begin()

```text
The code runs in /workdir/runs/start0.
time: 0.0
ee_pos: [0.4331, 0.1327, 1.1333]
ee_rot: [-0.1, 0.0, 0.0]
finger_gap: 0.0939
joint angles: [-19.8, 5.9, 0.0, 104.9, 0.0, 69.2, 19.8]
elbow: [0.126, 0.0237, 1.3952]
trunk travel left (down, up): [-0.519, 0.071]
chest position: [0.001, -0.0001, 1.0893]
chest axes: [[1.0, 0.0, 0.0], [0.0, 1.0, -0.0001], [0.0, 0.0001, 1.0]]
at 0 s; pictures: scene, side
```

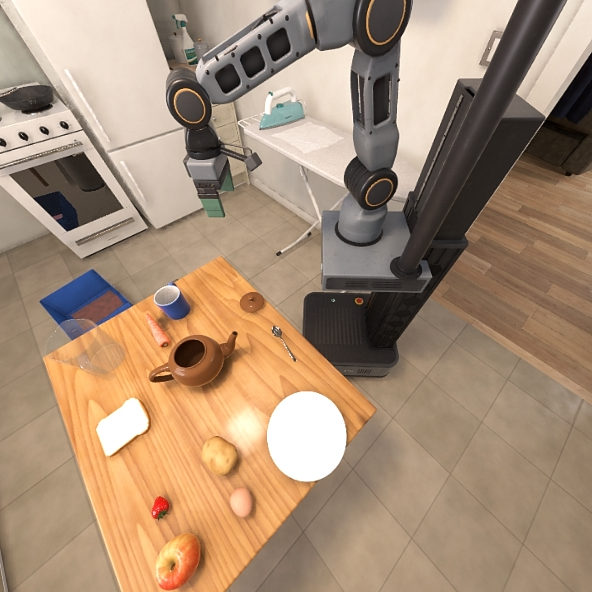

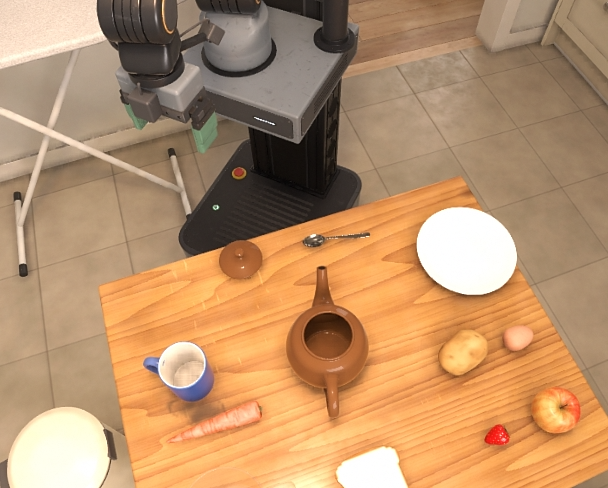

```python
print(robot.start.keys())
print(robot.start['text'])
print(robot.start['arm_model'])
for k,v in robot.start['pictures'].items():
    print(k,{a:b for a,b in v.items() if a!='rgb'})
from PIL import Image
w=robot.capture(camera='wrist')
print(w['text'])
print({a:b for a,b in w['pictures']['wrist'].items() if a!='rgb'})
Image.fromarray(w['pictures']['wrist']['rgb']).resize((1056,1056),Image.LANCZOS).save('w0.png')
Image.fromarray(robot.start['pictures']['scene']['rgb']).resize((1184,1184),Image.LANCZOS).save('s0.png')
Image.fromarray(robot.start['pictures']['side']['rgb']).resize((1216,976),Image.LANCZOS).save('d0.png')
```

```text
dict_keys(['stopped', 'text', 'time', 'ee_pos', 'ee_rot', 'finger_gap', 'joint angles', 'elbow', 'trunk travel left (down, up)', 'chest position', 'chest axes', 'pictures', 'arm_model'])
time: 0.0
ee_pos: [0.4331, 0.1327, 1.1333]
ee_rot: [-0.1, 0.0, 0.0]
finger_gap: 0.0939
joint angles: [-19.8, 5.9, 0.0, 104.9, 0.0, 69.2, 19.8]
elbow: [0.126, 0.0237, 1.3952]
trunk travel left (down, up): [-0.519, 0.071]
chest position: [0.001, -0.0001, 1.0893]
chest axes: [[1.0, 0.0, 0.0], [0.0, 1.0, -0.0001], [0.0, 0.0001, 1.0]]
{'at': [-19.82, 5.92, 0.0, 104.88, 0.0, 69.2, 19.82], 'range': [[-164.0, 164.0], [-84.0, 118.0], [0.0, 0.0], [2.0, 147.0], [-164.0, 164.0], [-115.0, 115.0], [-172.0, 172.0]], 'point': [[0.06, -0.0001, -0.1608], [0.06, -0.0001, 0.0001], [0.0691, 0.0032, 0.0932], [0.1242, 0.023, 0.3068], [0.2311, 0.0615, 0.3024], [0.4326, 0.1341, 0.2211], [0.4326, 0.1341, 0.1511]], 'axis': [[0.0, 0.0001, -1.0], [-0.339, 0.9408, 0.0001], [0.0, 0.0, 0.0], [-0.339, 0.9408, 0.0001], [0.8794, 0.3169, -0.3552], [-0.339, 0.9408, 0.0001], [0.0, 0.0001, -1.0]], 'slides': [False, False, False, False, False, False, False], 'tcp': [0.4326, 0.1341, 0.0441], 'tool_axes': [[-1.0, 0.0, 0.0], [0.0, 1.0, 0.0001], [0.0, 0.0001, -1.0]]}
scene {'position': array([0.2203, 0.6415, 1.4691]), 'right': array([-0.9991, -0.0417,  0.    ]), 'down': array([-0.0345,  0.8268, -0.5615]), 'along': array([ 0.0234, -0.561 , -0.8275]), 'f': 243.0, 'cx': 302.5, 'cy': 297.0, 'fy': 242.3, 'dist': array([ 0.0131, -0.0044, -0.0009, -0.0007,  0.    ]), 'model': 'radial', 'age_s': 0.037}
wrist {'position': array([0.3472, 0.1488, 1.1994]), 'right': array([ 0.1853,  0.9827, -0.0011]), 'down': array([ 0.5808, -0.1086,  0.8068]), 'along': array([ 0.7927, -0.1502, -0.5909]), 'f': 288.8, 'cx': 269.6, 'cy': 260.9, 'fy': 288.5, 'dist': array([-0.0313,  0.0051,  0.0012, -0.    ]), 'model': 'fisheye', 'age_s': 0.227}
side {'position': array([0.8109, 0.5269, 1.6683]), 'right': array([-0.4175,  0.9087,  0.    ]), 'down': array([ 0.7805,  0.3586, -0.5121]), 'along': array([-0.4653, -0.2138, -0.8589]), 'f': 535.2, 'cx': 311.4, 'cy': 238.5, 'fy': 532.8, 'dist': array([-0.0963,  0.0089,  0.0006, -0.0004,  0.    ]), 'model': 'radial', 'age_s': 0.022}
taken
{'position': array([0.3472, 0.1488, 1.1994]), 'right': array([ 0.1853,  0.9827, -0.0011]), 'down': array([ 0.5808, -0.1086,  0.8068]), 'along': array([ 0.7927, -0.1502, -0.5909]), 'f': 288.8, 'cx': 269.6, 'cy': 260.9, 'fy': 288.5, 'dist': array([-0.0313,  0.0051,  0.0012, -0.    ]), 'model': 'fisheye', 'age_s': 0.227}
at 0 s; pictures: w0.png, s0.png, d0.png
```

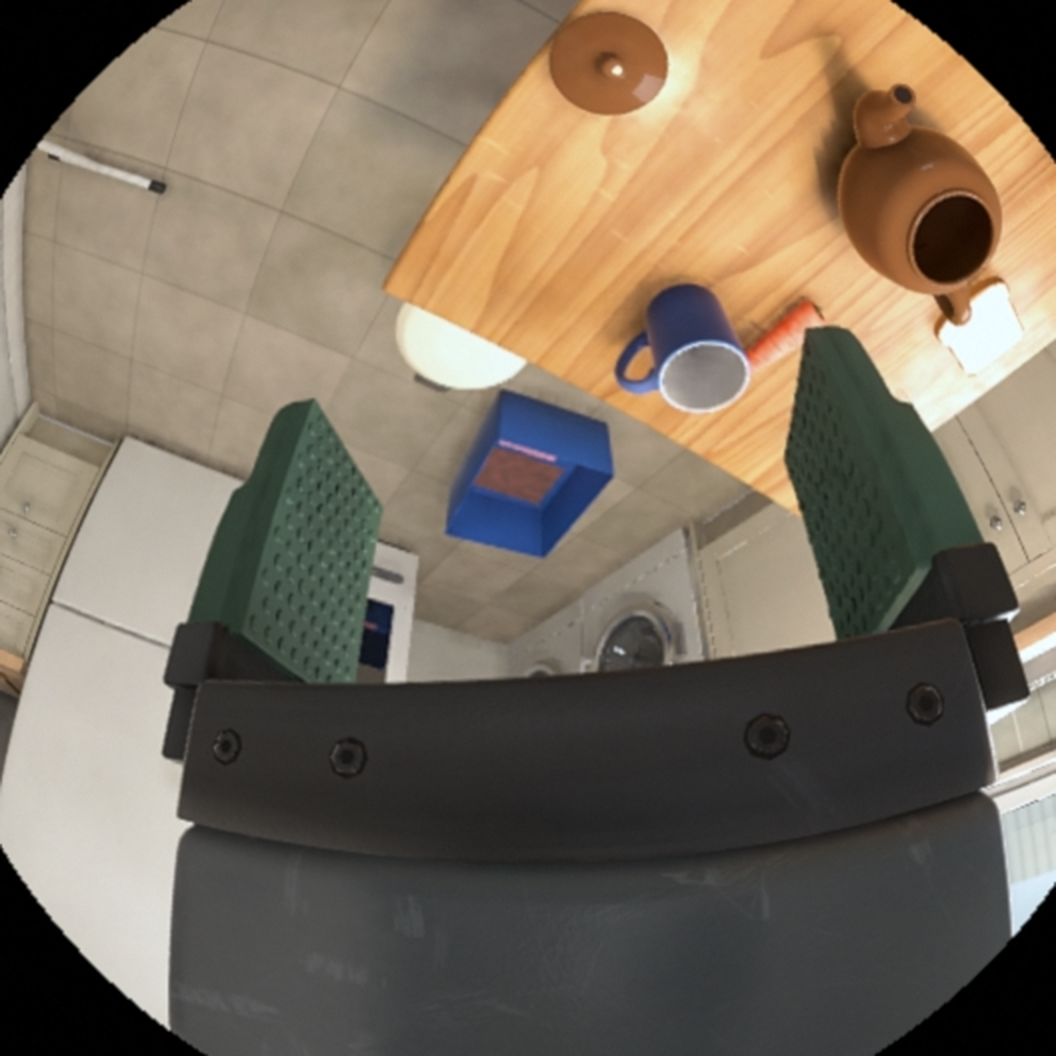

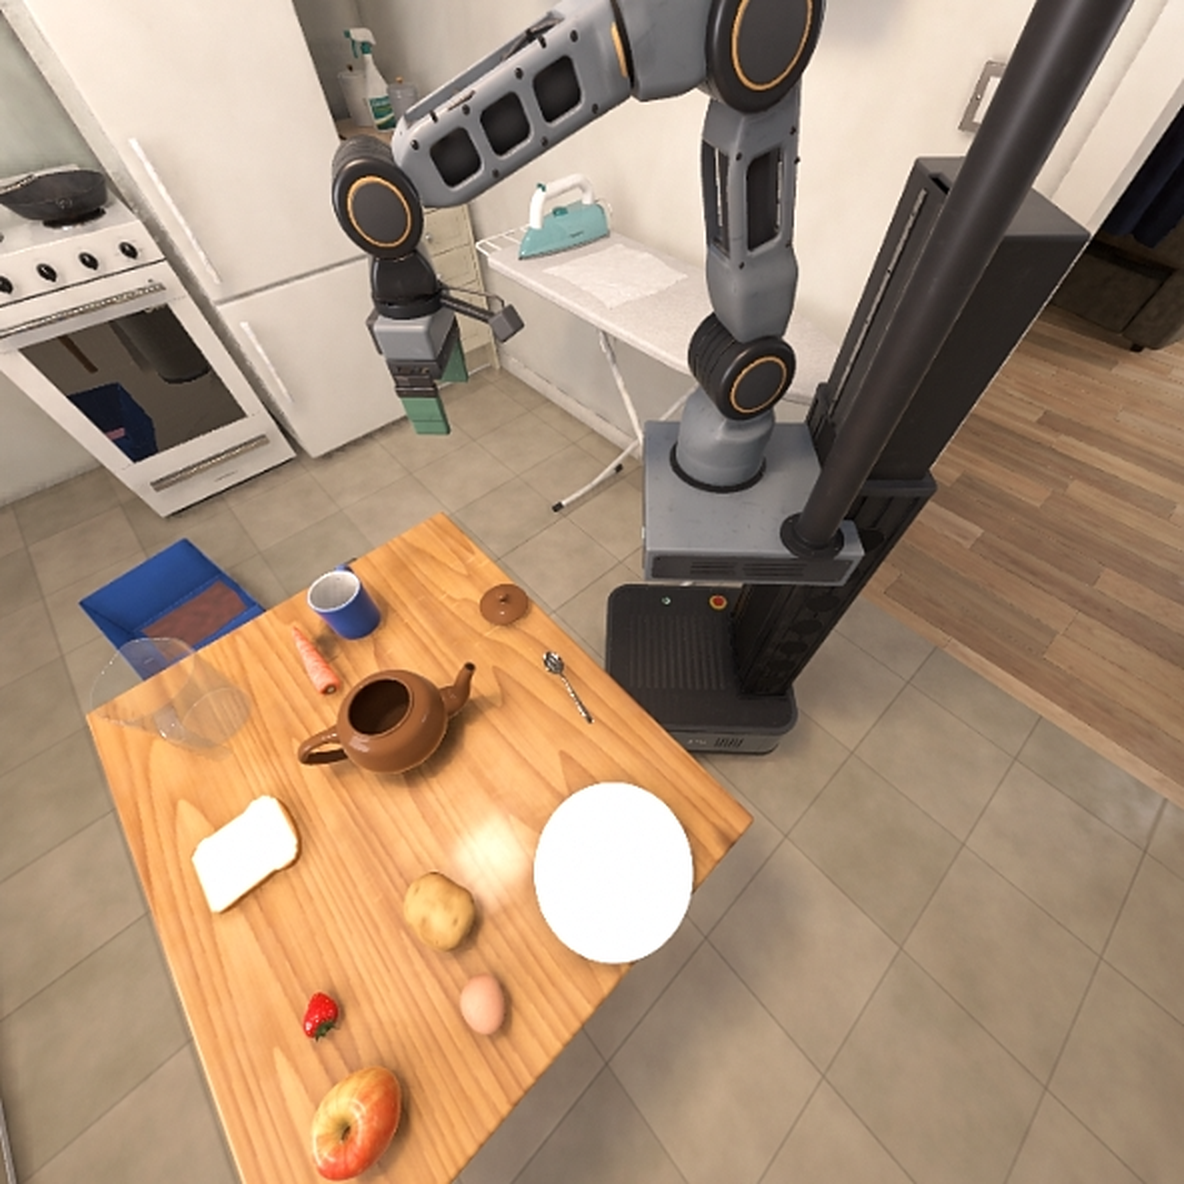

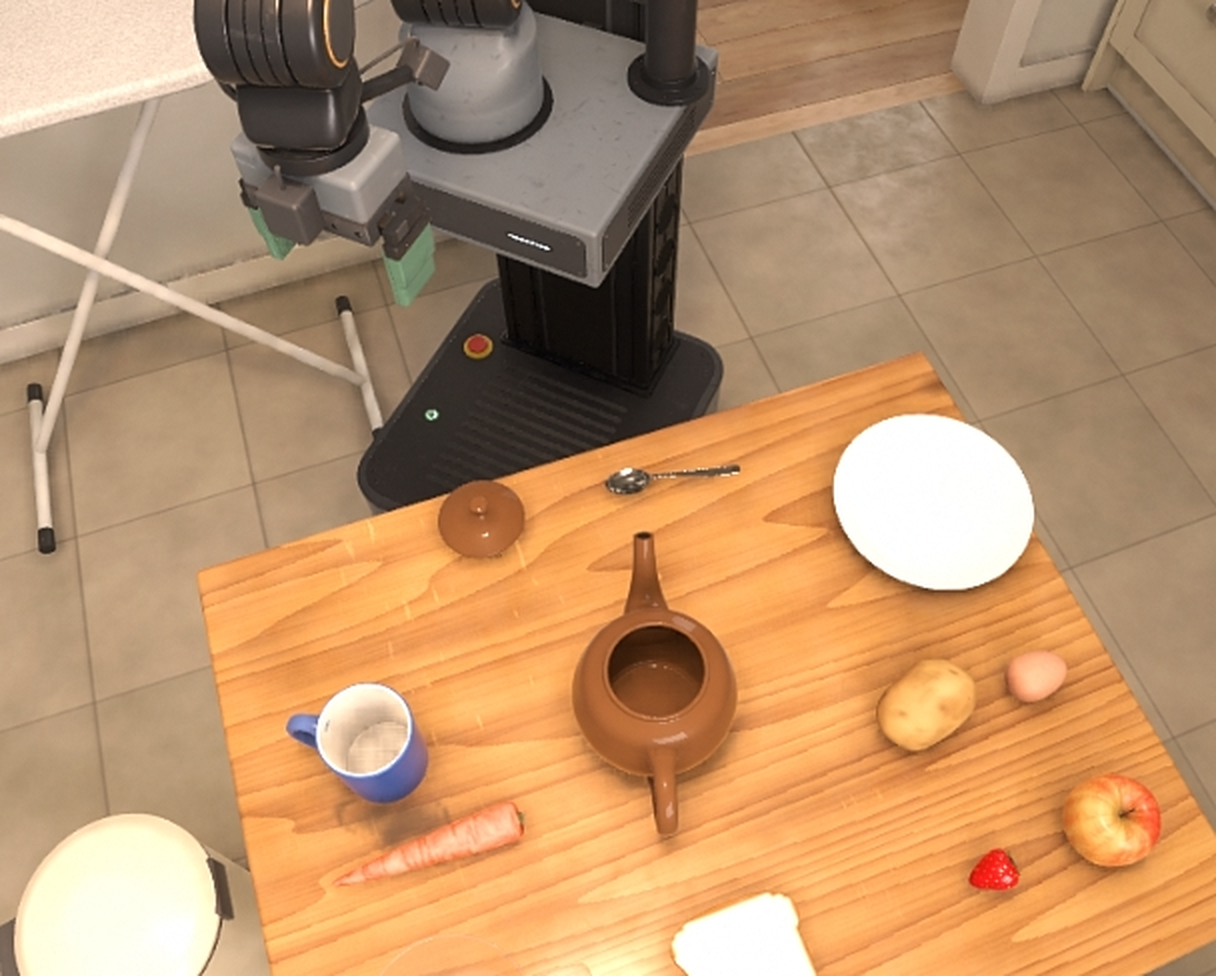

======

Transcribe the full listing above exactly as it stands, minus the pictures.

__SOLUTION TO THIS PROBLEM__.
begin()

```text
The code runs in /workdir/runs/start0.
time: 0.0
ee_pos: [0.4331, 0.1327, 1.1333]
ee_rot: [-0.1, 0.0, 0.0]
finger_gap: 0.0939
joint angles: [-19.8, 5.9, 0.0, 104.9, 0.0, 69.2, 19.8]
elbow: [0.126, 0.0237, 1.3952]
trunk travel left (down, up): [-0.519, 0.071]
chest position: [0.001, -0.0001, 1.0893]
chest axes: [[1.0, 0.0, 0.0], [0.0, 1.0, -0.0001], [0.0, 0.0001, 1.0]]
at 0 s; pictures: scene, side
```



```python
print(robot.start.keys())
print(robot.start['text'])
print(robot.start['arm_model'])
for k,v in robot.start['pictures'].items():
    print(k,{a:b for a,b in v.items() if a!='rgb'})
from PIL import Image
w=robot.capture(camera='wrist')
print(w['text'])
print({a:b for a,b in w['pictures']['wrist'].items() if a!='rgb'})
Image.fromarray(w['pictures']['wrist']['rgb']).resize((1056,1056),Image.LANCZOS).save('w0.png')
Image.fromarray(robot.start['pictures']['scene']['rgb']).resize((1184,1184),Image.LANCZOS).save('s0.png')
Image.fromarray(robot.start['pictures']['side']['rgb']).resize((1216,976),Image.LANCZOS).save('d0.png')
```

```text
dict_keys(['stopped', 'text', 'time', 'ee_pos', 'ee_rot', 'finger_gap', 'joint angles', 'elbow', 'trunk travel left (down, up)', 'chest position', 'chest axes', 'pictures', 'arm_model'])
time: 0.0
ee_pos: [0.4331, 0.1327, 1.1333]
ee_rot: [-0.1, 0.0, 0.0]
finger_gap: 0.0939
joint angles: [-19.8, 5.9, 0.0, 104.9, 0.0, 69.2, 19.8]
elbow: [0.126, 0.0237, 1.3952]
trunk travel left (down, up): [-0.519, 0.071]
chest position: [0.001, -0.0001, 1.0893]
chest axes: [[1.0, 0.0, 0.0], [0.0, 1.0, -0.0001], [0.0, 0.0001, 1.0]]
{'at': [-19.82, 5.92, 0.0, 104.88, 0.0, 69.2, 19.82], 'range': [[-164.0, 164.0], [-84.0, 118.0], [0.0, 0.0], [2.0, 147.0], [-164.0, 164.0], [-115.0, 115.0], [-172.0, 172.0]], 'point': [[0.06, -0.0001, -0.1608], [0.06, -0.0001, 0.0001], [0.0691, 0.0032, 0.0932], [0.1242, 0.023, 0.3068], [0.2311, 0.0615, 0.3024], [0.4326, 0.1341, 0.2211], [0.4326, 0.1341, 0.1511]], 'axis': [[0.0, 0.0001, -1.0], [-0.339, 0.9408, 0.0001], [0.0, 0.0, 0.0], [-0.339, 0.9408, 0.0001], [0.8794, 0.3169, -0.3552], [-0.339, 0.9408, 0.0001], [0.0, 0.0001, -1.0]], 'slides': [False, False, False, False, False, False, False], 'tcp': [0.4326, 0.1341, 0.0441], 'tool_axes': [[-1.0, 0.0, 0.0], [0.0, 1.0, 0.0001], [0.0, 0.0001, -1.0]]}
scene {'position': array([0.2203, 0.6415, 1.4691]), 'right': array([-0.9991, -0.0417,  0.    ]), 'down': array([-0.0345,  0.8268, -0.5615]), 'along': array([ 0.0234, -0.561 , -0.8275]), 'f': 243.0, 'cx': 302.5, 'cy': 297.0, 'fy': 242.3, 'dist': array([ 0.0131, -0.0044, -0.0009, -0.0007,  0.    ]), 'model': 'radial', 'age_s': 0.037}
wrist {'position': array([0.3472, 0.1488, 1.1994]), 'right': array([ 0.1853,  0.9827, -0.0011]), 'down': array([ 0.5808, -0.1086,  0.8068]), 'along': array([ 0.7927, -0.1502, -0.5909]), 'f': 288.8, 'cx': 269.6, 'cy': 260.9, 'fy': 288.5, 'dist': array([-0.0313,  0.0051,  0.0012, -0.    ]), 'model': 'fisheye', 'age_s': 0.227}
side {'position': array([0.8109, 0.5269, 1.6683]), 'right': array([-0.4175,  0.9087,  0.    ]), 'down': array([ 0.7805,  0.3586, -0.5121]), 'along': array([-0.4653, -0.2138, -0.8589]), 'f': 535.2, 'cx': 311.4, 'cy': 238.5, 'fy': 532.8, 'dist': array([-0.0963,  0.0089,  0.0006, -0.0004,  0.    ]), 'model': 'radial', 'age_s': 0.022}
taken
{'position': array([0.3472, 0.1488, 1.1994]), 'right': array([ 0.1853,  0.9827, -0.0011]), 'down': array([ 0.5808, -0.1086,  0.8068]), 'along': array([ 0.7927, -0.1502, -0.5909]), 'f': 288.8, 'cx': 269.6, 'cy': 260.9, 'fy': 288.5, 'dist': array([-0.0313,  0.0051,  0.0012, -0.    ]), 'model': 'fisheye', 'age_s': 0.227}
at 0 s; pictures: w0.png, s0.png, d0.png
```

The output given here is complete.